I. Overview of the Process
Judicial review of the ALJ's decision to deny disability benefits is limited to determining whether there is substantial evidence to support the denial decision and whether the Secretary properly applied relevant legal standards. Brainard v. Sec'y of Health Human Servs., 889 F.2d 679, 681 (6th Cir. 1989) (citing Richardson v. Perales, 402 U.S. 389 (1971)). "Substantial evidence" is "more than a scintilla of evidence, but less than a preponderance; it is such relevant evidence as a reasonable mind might accept as adequate to support a conclusion." Cutlip v. Sec'y of Health Human Servs., 25 F.3d 284, 286 (6th Cir. 1994). The court does not try the case de novo or resolve conflicts in the evidence; it also does not decide questions of credibility. See id. Rather, the ALJ's decision must be affirmed if it is supported by substantial evidence, even though the court might have decided the case differently. See Her v. Comm'r of Soc. Sec., 203 F.3d 388, 389-90 (6th Cir. 1999).

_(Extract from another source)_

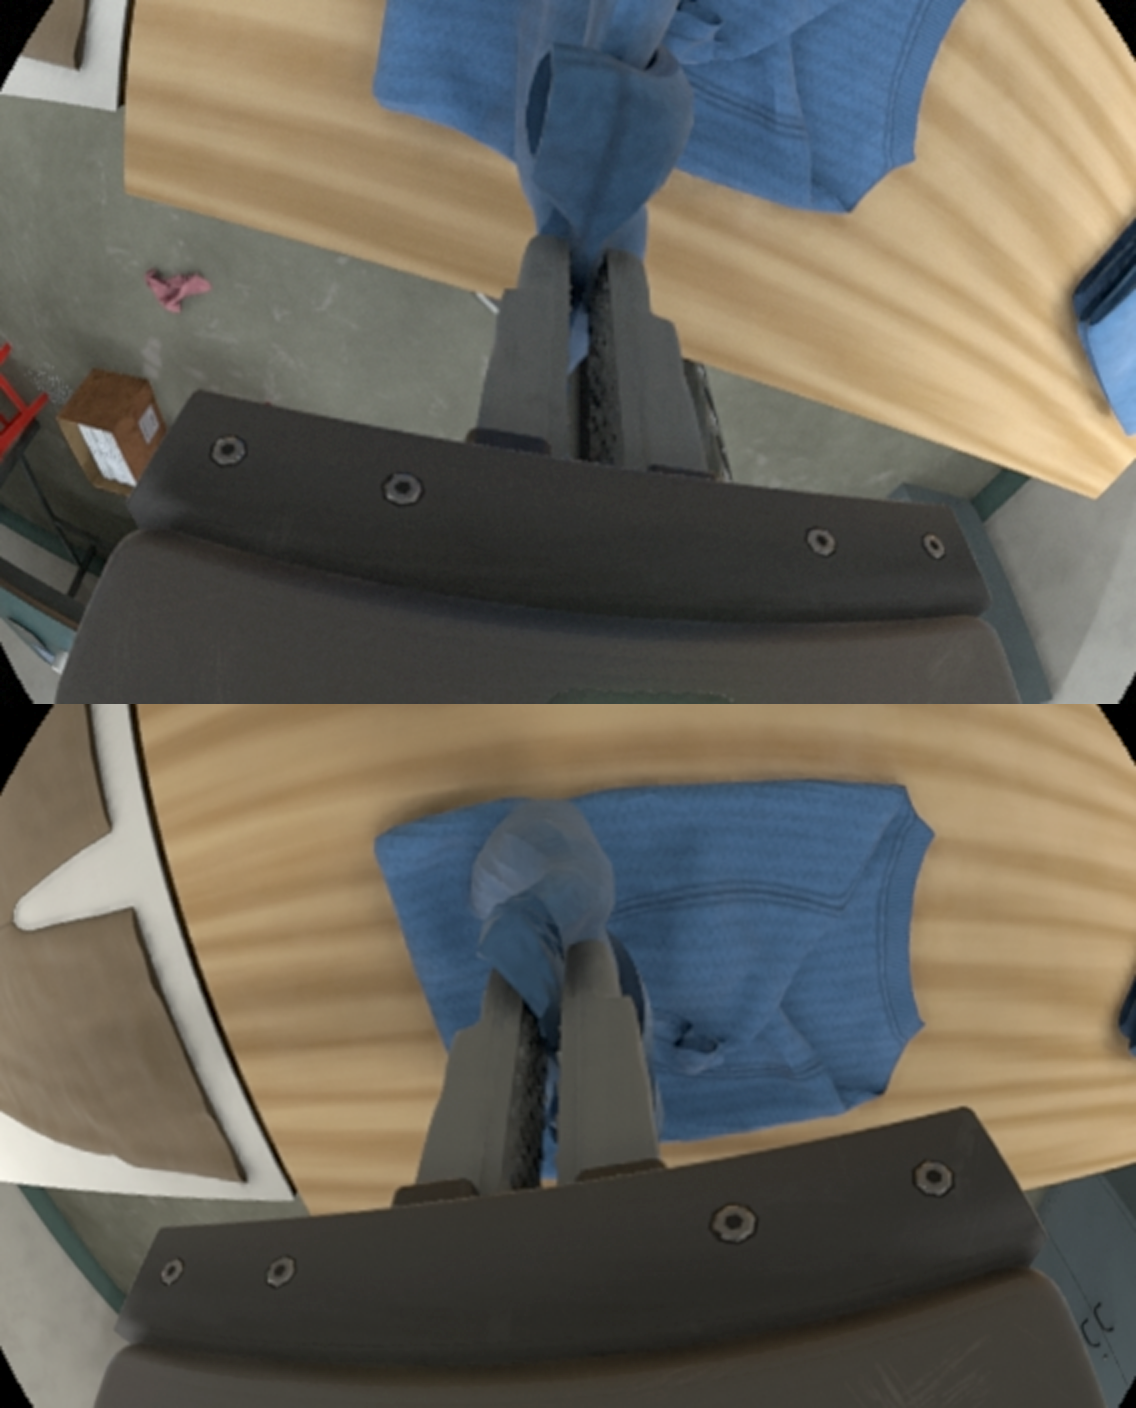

The ALJ, in determining disability, conducts a five-step analysis. At Step 1, the ALJ considers whether the claimant is performing substantial gainful activity; at Step 2, the ALJ determines whether one or more of the claimant's impairments are "severe"; at Step 3, the ALJ analyzes whether the claimant's impairments, singly or in combination, meet or equal a listing in the Listing of Impairments; at Step 4, the ALJ determines whether the claimant can perform past relevant work; and, finally, at Step 5 — the step at which the burden of proof shifts to the Commissioner — the ALJ determines, once it is established that the claimant cannot perform past relevant work, whether significant numbers of other jobs exist in the national economy which the claimant can perform. See Preslar v. Sec'y of Health Human Servs., 14 F.3d 1107, 1110 (6th Cir. 1994); 20 C.F.R. § 404.1520.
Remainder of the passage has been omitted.